Septembre 2022 : que restera-t-il de l’Arménie ?

La situation est catastrophique.

Depuis maintenant plus d’une semaine les forces armées de l’Azerbaïdjan assaillent les frontières de la République d’Arménie. Les opérations ont jusque là fait officiellement plus de 280 morts de chaque côté parmi les militaires, et l’Azerbaïdjan occuperait plusieurs dizaine de km2 du territoire arménien.

Depuis novembre 2020, et de fait déjà auparavant, il est attentivement suivi la situation se développant en Arménie et plus largement dans le Caucase. Les personnes lisant agauche.org peuvent aisément consulter les archives documentant et analysant de manière approfondie tout ce contexte, ses implications et ses développements.

Il était annoncé depuis l’effondrement du Karabagh arménien que les régimes nationalistes, profondément bellicistes, de Bakou et d’Ankara ne contenteraient pas de l’écrasement du Karabagh arménien. Ceci d’autant que celui-ci reste encore incomplet dans une certaine mesure, puisqu’il se maintient, péniblement, sous occupation russe.

Les développements de la guerre en Ukraine devaient immanquablement avoir des répercussions
sur le Caucase, et pour l’Arménie, cela signifiait de notre point de vue, que c’était son existence
même en tant qu’État qui était en jeu.

Conformément à nos analyses donc, les régimes de Bakou et d’Ankara s’élancent dans la bataille pour le repartage du monde, sur la base de leur idéologie guerrière et expansionniste du « pantourisme ». Plus spécifiquement même, sur l’idée considérant que l’Azerbaïdjan et la Turquie forment « deux États, mais une nation ».

Voici les éléments d’analyse qu’il faut prendre en compte ici :

– La Turquie et l’Azerbaïdjan forment une alliance sur la base idéologique du pantouranisme (c’est-à-dire de l’idée d’unifier un supposé ensemble de pays « turcs ») allant au fascisme sur le plan interne, et justifiant sur le plan externe un écrasement large, sinon total de l’État arménien.

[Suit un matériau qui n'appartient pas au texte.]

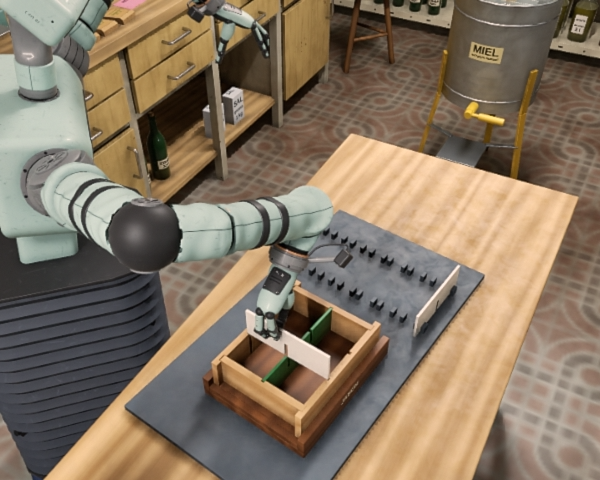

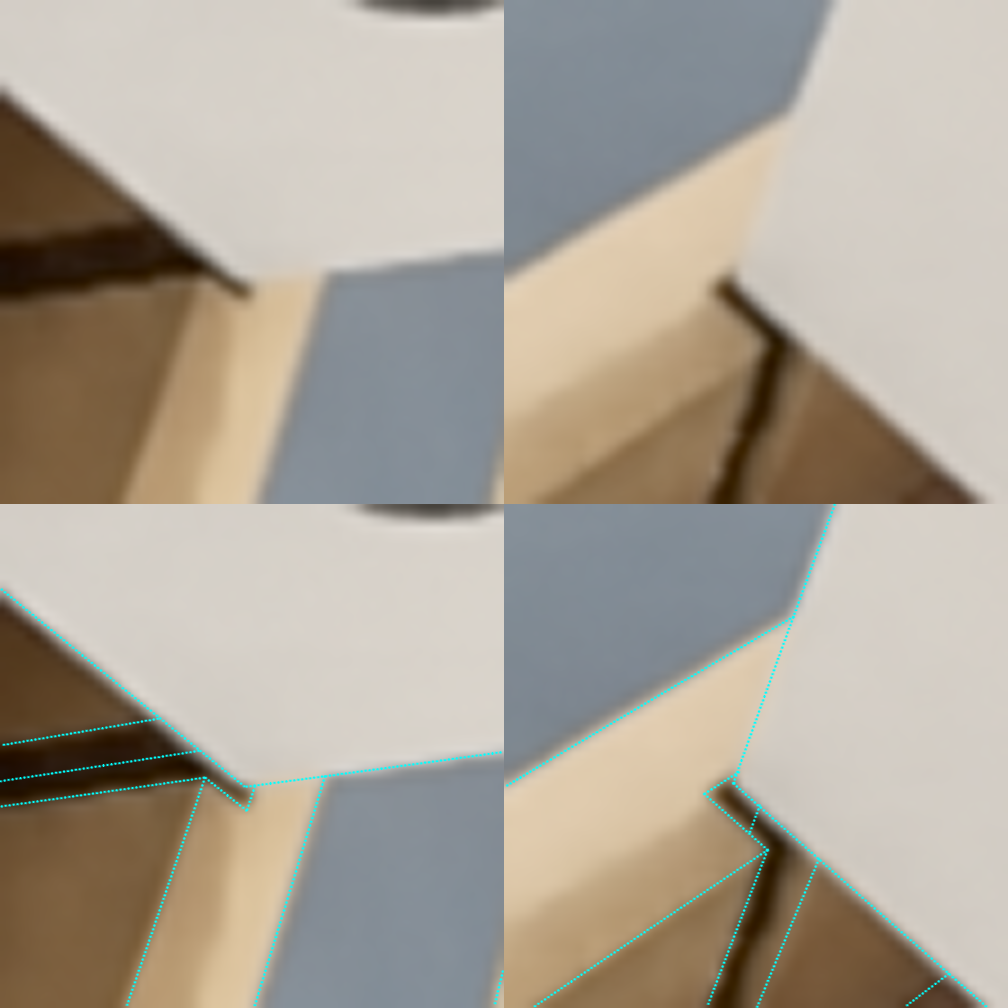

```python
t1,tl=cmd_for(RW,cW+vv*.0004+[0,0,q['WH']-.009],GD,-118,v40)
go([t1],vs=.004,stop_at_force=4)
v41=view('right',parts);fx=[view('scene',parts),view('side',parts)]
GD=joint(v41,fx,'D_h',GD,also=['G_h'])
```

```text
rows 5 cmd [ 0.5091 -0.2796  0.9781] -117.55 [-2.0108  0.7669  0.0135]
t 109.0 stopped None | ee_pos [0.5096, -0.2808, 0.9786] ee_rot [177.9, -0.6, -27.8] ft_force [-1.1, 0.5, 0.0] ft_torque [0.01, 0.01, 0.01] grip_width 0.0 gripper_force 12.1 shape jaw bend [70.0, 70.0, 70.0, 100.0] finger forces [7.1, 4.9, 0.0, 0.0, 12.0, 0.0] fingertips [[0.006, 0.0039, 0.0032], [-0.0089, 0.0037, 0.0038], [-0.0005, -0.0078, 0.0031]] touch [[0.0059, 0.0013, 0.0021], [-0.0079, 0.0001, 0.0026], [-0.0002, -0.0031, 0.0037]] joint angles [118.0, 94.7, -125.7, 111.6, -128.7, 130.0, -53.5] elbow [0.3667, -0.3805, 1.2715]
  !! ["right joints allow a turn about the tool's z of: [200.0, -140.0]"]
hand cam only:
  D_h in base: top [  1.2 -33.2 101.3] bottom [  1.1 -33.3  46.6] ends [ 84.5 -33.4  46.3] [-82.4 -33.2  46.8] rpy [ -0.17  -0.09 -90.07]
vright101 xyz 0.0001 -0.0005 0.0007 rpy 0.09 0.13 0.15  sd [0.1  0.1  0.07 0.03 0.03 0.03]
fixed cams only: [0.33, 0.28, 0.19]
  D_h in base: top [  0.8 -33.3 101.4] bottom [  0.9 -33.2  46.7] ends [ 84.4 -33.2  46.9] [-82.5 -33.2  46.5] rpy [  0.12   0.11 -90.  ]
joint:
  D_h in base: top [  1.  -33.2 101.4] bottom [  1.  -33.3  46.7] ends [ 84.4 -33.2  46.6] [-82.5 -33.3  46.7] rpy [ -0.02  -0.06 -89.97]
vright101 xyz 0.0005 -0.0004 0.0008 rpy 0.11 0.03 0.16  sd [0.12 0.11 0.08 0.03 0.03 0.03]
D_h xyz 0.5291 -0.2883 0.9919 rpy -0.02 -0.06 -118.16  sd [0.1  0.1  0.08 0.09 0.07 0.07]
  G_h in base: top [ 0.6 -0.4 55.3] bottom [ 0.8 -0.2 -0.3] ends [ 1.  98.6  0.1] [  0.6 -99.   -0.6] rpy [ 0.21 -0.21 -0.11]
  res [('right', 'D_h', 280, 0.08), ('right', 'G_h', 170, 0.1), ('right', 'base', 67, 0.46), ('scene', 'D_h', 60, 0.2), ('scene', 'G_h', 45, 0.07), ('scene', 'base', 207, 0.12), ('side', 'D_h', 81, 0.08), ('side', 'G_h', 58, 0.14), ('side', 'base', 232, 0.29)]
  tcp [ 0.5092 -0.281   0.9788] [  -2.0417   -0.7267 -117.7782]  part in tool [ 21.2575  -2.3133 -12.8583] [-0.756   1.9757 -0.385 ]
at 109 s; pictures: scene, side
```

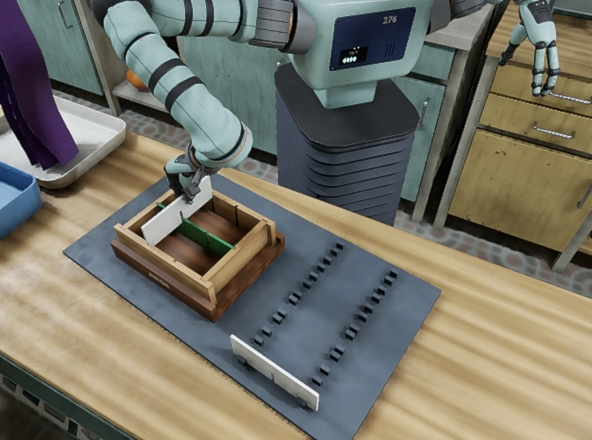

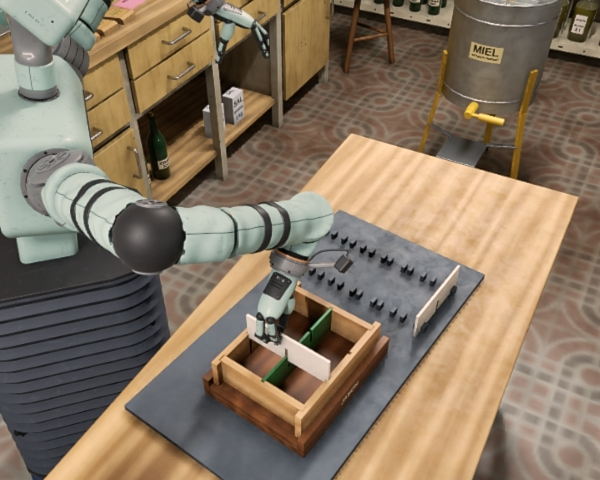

Il faut donc voir au-delà de la question de la réoccupation et de l’épuration ethnique du Karabagh arménien. La charge nationaliste attendue de cette conquête est l’aspect principal sur le plan idéologique du régime de Bakou. Pour la Turquie d’Erdogan, c’est une question parmi d’autres de son idéologie néo-ottomane, sur laquelle il est assuré quasiment d’une victoire.

– L’objectif territorial vise en priorité la conquête du sud du territoire arménien, appelé le Syunik
en arménien (en Zangezur en turc), mince bande territoriale peu peuplée permettant de relier l’Azerbaïdjan à la Turquie de manière directe. A minima, il s’agit d’obtenir un « corridor » ouvert entre les deux pays, c’est-à-dire le contrôle direct de la route Latchine-Nakhtichevan qui traverse cette région.

Cela suppose bien sûr la réoccupation complète de ce qui reste du Karabagh arménien, sous protection russe. À ce stade, les troupes d’Azerbaïdjan occupent toute la ligne de crête séparant le Karabagh arménien reconquis de l’Arménie, notamment suite à la prise du mont Ichkanasar (Işıklı en turc) qui domine de ses 3550 mètres toute la partie centrale de la route que visent les Azerbaïdjanais.

À cet objectif militaire principal s’ajoute une revendication supplémentaire sur le lac Sevan, qui fait partie sur le plan hydrologique du bassin de la Koura, et qui historiquement est tourné vers la ville de Gandjak, aujourd’hui en Azerbaïdjan. La carte ci-dessous permet de voir l’étendue des revendications territoriales maximum du régime, qui imaginent donc réduire l’Arménie à la zone de sa capitale, Yerevan, et aux secteurs où sont déployées les forces russes (frontière avec la Turquie et base de Gyumri).

Mais de toute façon en réalité, les revendications azerbaïdjanaises, et turques, sur l’Arménie concernent potentiellement l’ensemble du territoire, dont selon cette perspective, l’effacement doit être à terme total, afin de souder l’Azerbaïdjan et la Turquie de manière complète, ce qui serait autant pour Ilham Alyev, le président de l’Azerbaïdjan, que pour Recep Tayyip Erdogan, dirigeant de la Turquie, un triomphe « historique » validant le militarisme et toute la rhétorique néo-ottomane folle furieuse d’Erdogan.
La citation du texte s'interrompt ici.